Steiner over zijn helderziendheid als kind

Op de eerste algemene vergadering van de antroposofische vereniging, op 4 februari 1913 in Berlijn, sprak Rudolf Steiner over zijn jeugd. In principe zal een occulte leraar nooit zijn eigen persoon in het voetlicht plaatsen, maar voor een keer zag Steiner zich genoodzaakt van deze regel af te wijken.
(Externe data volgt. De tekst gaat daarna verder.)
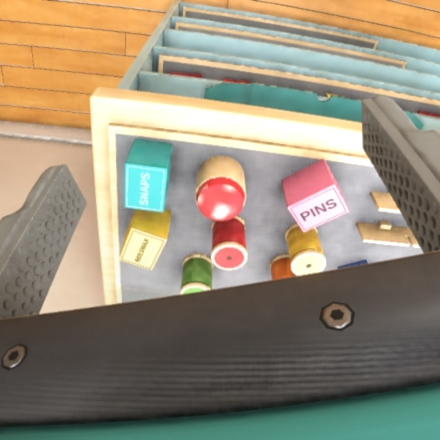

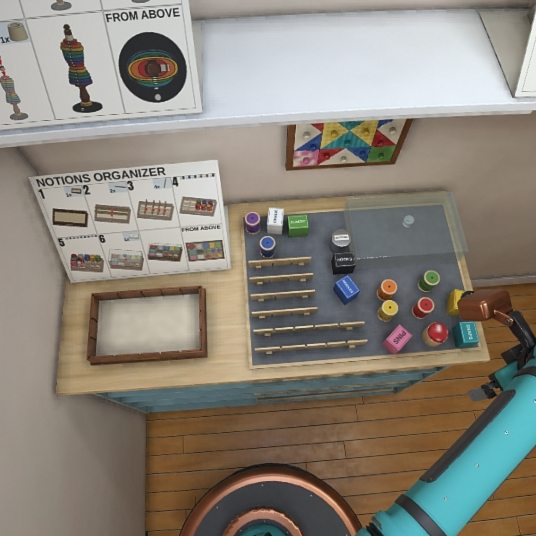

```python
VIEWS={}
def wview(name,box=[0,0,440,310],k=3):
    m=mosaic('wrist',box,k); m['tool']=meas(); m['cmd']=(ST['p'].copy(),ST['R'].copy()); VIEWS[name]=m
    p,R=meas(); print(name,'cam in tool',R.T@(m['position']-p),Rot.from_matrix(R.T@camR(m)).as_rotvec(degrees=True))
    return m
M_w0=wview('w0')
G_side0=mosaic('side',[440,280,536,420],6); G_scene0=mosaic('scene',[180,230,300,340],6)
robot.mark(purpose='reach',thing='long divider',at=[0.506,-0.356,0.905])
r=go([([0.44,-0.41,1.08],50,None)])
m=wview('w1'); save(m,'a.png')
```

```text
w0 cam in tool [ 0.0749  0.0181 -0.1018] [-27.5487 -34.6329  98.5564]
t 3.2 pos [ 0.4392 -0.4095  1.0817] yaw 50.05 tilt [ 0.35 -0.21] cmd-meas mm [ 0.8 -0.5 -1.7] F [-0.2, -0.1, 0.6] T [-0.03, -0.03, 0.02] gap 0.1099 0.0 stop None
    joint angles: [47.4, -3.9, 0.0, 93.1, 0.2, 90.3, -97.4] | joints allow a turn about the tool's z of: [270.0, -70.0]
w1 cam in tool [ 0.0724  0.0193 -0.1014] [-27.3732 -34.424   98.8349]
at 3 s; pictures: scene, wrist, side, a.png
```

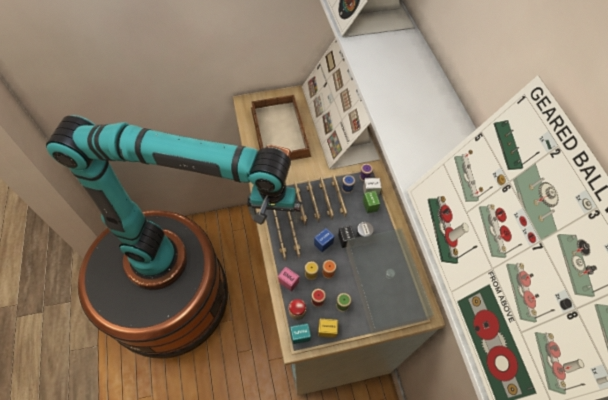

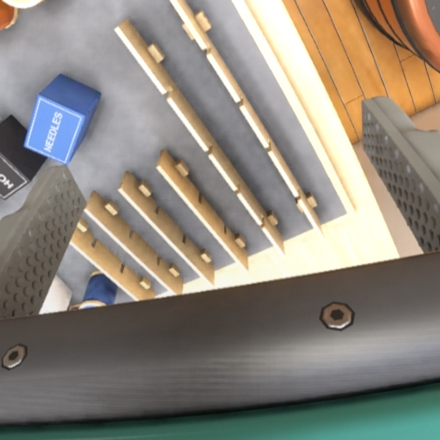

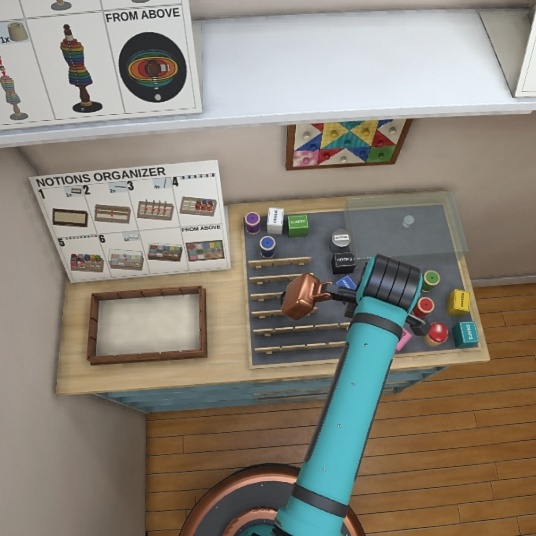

Hij werd er namelijk door Annie Besant (van de Theosophische Vereniging) van beschuldigd onder invloed te staan van de Jezuïeten. Anderen verspreidden het gerucht dat hij een voormalig priester was, ja zelfs een regelrechte Jezuïet. Daarom besloot Rudolf Steiner om de leden een beeld te schetsen van zijn levensloop (het boek “Mijn Levensweg” was nog niet geschreven toen). Hij sprak over zichzelf in de derde persoon.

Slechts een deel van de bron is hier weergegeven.